Scarsdale, New York: Sunday 21st October 2018
Of the four of us, I must have been the last one to see that there was already someone waiting for us in the private room. I was bringing up the rear, Francis up front pushing Grace in the wheelchair and Sue sandwiched in the middle.
“James, what are you doing here?” Francis’ deep voice boomed out, the tone of his voice matching the surprised look on his face.
“Honestly, I’m not too sure. Grace texted me and asked me to come over to meet you all. I’m a bit confused myself, and the University’s going to be really mad at me because I had to shut down an expensive experiment half-way through.”
All eyes turned to Grace, who was now looking decidedly uncomfortable and unhappy to be the center of attention. For what seemed an age all of us were looking at Grace, waiting for her to say something to explain. She seemed incapable of speaking, just looking down at the floor, taking in the site of her feet resting on the wheelchair’s two rubberized footrests.
Inevitably, it was Sue who helped Grace over the line, crouching by her side and putting a friendly arm around her shoulder.
“Come on, Grace, sweetheart. The four of us have been through a lot these last weeks. You know that better than anyone. I can’t imagine anything you’re afraid to tell us can shock any of us after the last few weeks.”
“I’m not so sure,” came Grace’s immediate response, as she turned to grasp Sue’s hand for support, as she looked pleadingly into her friend’s green eyes.
Sue, ever the mother, smiled reassuringly at her young friend. “Whatever it is, better out than in.

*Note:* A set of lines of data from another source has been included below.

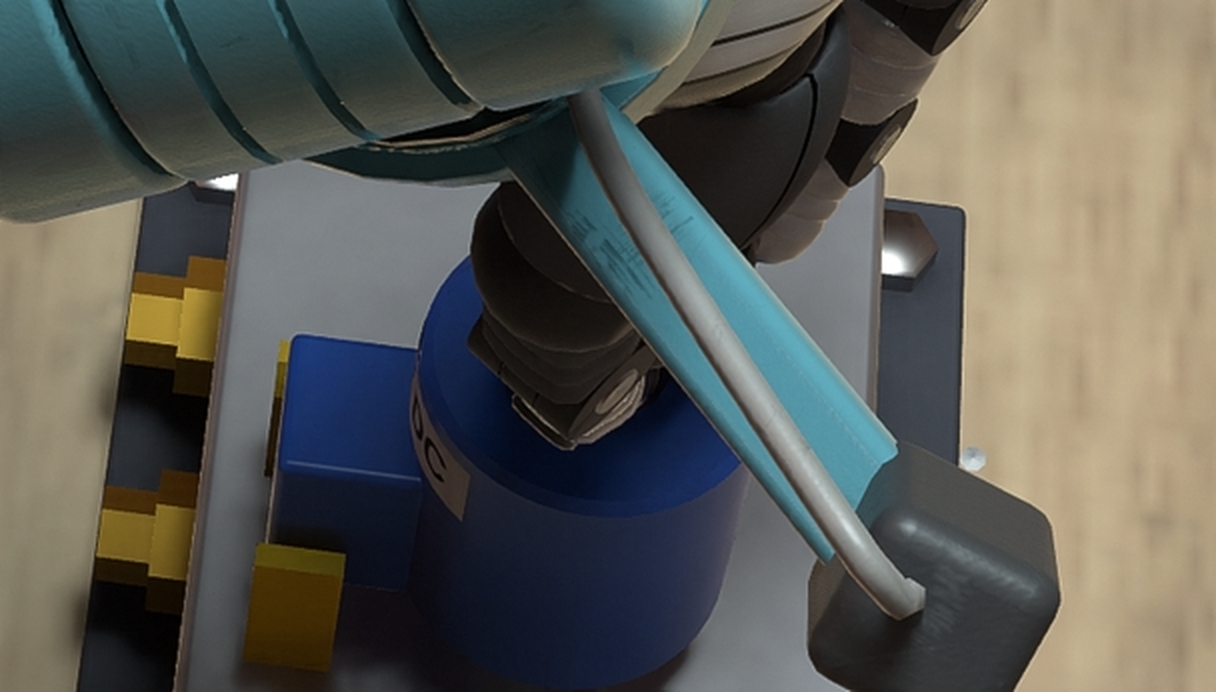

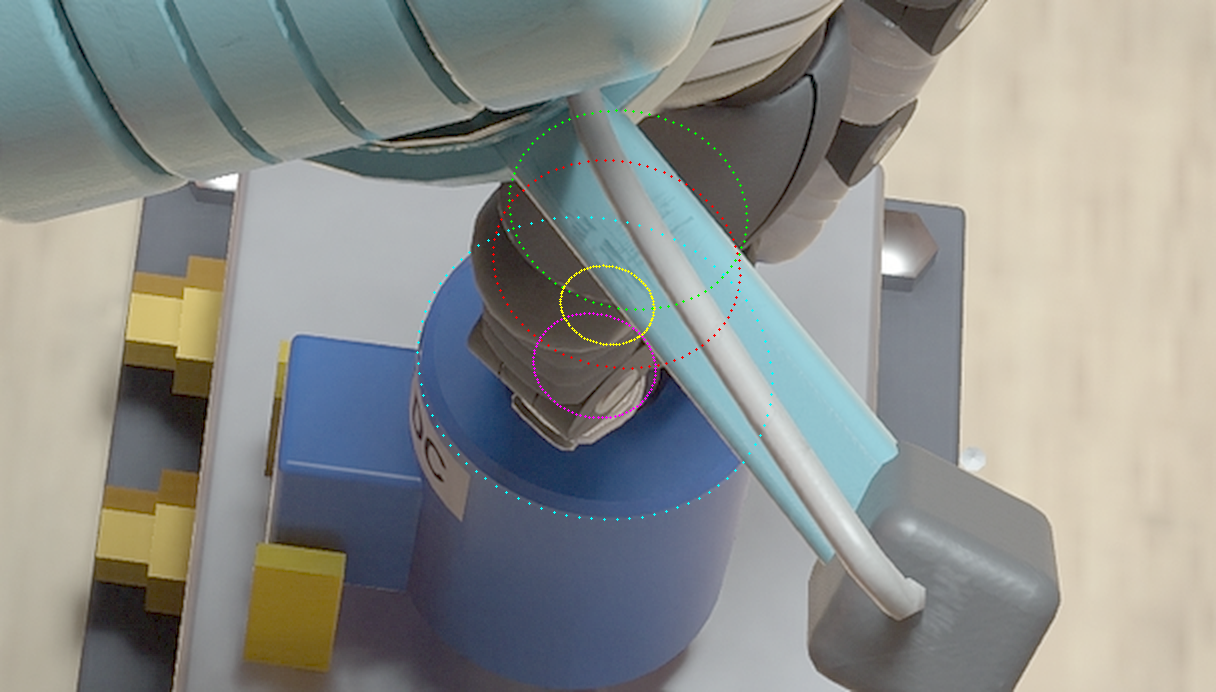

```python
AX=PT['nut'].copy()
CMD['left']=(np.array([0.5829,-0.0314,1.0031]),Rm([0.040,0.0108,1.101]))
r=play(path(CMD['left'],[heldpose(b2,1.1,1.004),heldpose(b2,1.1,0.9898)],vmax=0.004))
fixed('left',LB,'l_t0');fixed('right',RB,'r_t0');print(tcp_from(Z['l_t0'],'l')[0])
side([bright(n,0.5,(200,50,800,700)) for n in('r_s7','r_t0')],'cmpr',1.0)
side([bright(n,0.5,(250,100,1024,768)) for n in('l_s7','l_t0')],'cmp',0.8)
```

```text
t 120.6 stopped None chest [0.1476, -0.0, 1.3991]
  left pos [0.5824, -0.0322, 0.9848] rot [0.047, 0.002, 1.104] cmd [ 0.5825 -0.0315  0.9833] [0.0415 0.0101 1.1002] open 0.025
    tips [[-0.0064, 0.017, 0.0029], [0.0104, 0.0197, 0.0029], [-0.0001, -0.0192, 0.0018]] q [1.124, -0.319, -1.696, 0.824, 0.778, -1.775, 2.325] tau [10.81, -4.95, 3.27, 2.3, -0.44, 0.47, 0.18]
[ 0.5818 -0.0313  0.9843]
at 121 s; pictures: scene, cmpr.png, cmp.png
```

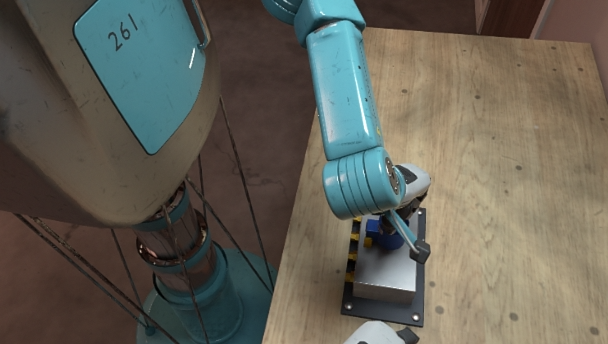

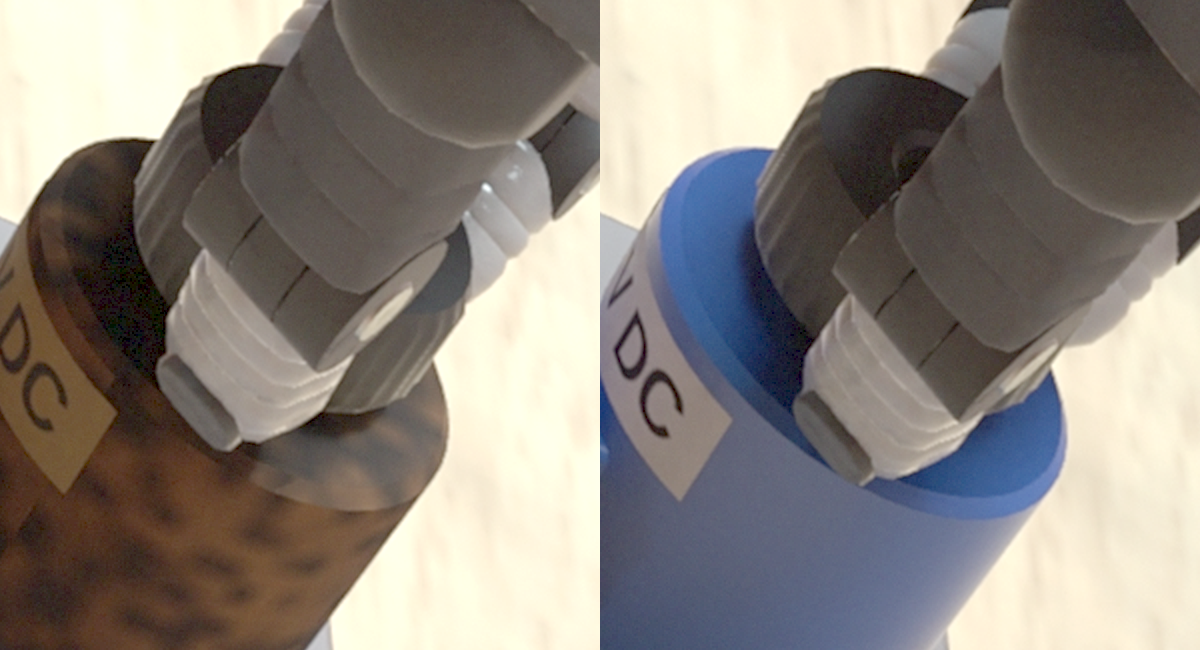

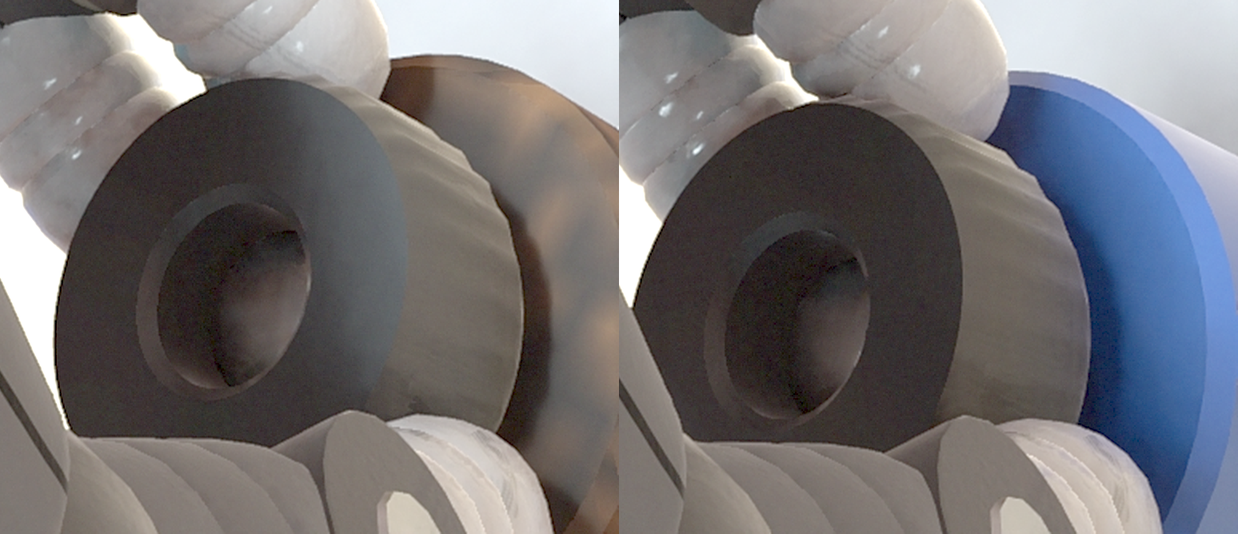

I think these last few weeks have shown you we’re all here for each other. Honey, just take a deep breath and get it all out in one go. Then it’s done.”
Grace continued to hang onto Sue’s hand for emotional support, still looking deeply into her eyes as she tried to make up her mind and find the courage to speak.
And then something changed. Her fear and hesitation switched into a determined and angry look. She released Sue’s hand, using her freed hand to point at Francis.
Speaking to none of us and all of us, she declared, “That man over there, is a total and complete bastard. Your mother, Doctor Winnie, who did so much good for people, would be ashamed of you, Francis.”
Francis made to speak, but Grace was nowhere near done and didn’t even give him a chance to get started.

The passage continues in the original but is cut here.